There was no way in Equestria that I could ever work at a school. I’m no teacher, nor am I any good with kids. Oh Celestia, what could this mean? I figured at that point I could try flying away real sneaky like. “Excuse me, sir? You are just in time” Drat! She spotted me. I couldn't run away now. I had to play it off as a joke. “Hehehe sorry, thought I could run away, haha…ha” There was no way she would buy that. She giggled before responding “Nope, you got a lot of work I need done around here.” She totally bought it! “I’m sorry I didn’t introduce myself the last time we met, I am Ms. Cherilee. I teach the children here in this schoolhouse.”
“Oh uh well I don’t really have a name per se. Ponies just call me… um… Scar Flank”
“I noticed that little blemish back there. How did you get that if I may ask?”

It was strange, aside from my friends from my foalhood no other pony ever really took an interest in me. I told her about how I use to live in town as a baby and of my accident. I told her also of my early days at the orphanage. Felt better not to bring up painful memories for her to pity me over. She showed me into the class room and began to define what it is I was to do. There were all sorts of class room items scattered about. Drawings on the walls, bookshelves filled with textbooks, desks slightly out of line from the children’s anxious escape from class. Sights that reminded me of my foalhood raced through my head, it had been a very long time since my hooves had been in a classroom. The teacher appeared before me with bucket in mouth and various other cleaning items on her desk at the front of the room. “This is what I’d like you to do. The children leave this place in such disorder every day that I've decided to hire some pony to clean it for me. It’s not a great job to have but would you be willing to take up a task like this?” Her eyes widened, hoping that I’d take the job. Relegation to janitor duty to a bunch of kids? It’s not like I had any other alternative. Sliding my hood back I picked up a sponge and went to it. She let out gleeful sound before returning to her desk to look over her students’ assignments. I suspect she was tired of doing it herself, so why not hire a sucker to do it? And a sucker I was.

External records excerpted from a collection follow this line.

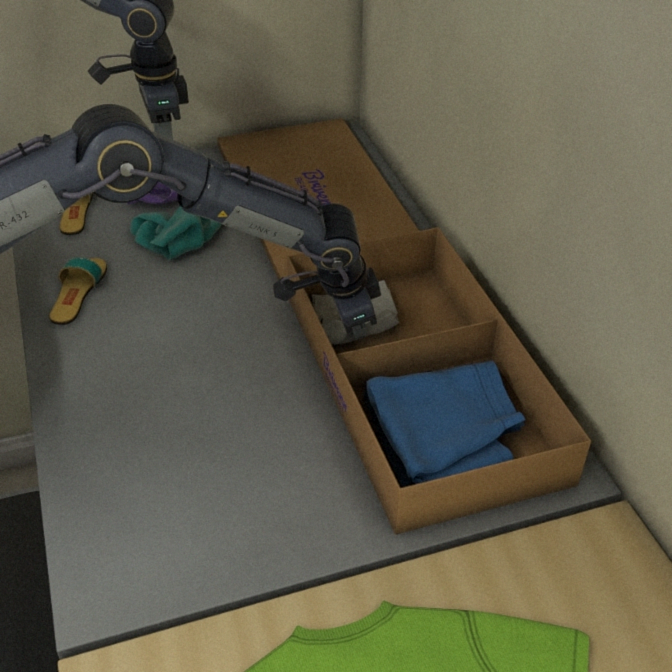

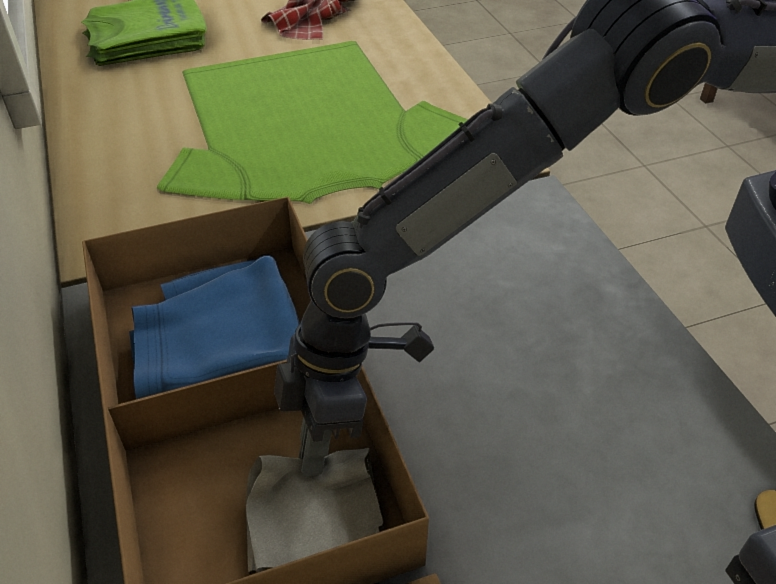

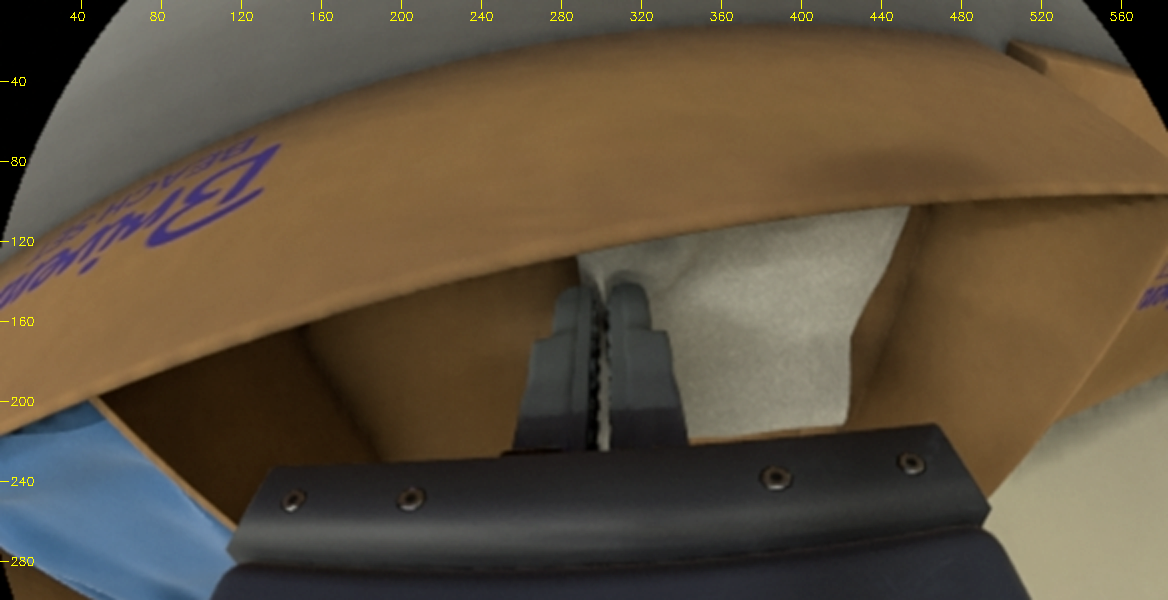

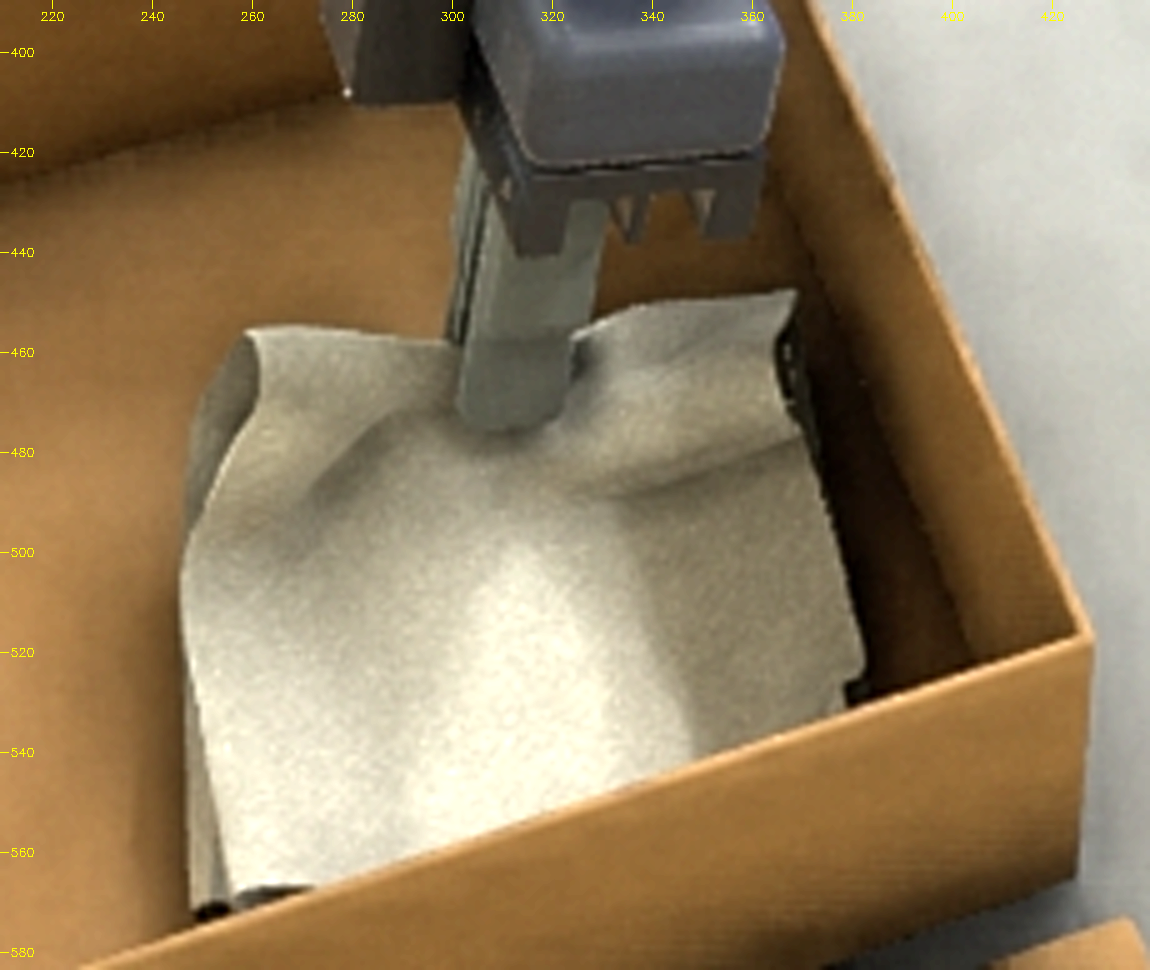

I had expected to be by myself when the cleaning had taken place. There was a stillness in the air as I washed desk after desk, dusted shelf after shelf and removed various trash strewed about the floor and receptacles. All that could be heard was the sounds of wiping from my sponges, various desk legs scratching the floor from each bump, flaps of paper that the teacher was looking over from the class’s assignments that day and even the occasional cough. The first night started out ok but then became awkward as no other conversations were carried on during my task. The sun was completely down, she looked over my cleaning and nodded for a job well done. Subsequent to locking up the school we went our separate ways. Before she got too far out of sight she called out to me. “Thank you Mr. Scar, see you same time tomorrow?” I just awkwardly waved back before taking flight into the starry, night sky. I was beat. Cleaning up that room really took it out of me. I was set to finally sleep and wait for work tomorrow. I nestled into my coat pillow and shut my eyes… only to have the open wide a split second later. “SHE FORGOT TO PAY ME!!!” The moment that realization hit me so did my stomach. Suffice it to say, that night was also of a woeful nature.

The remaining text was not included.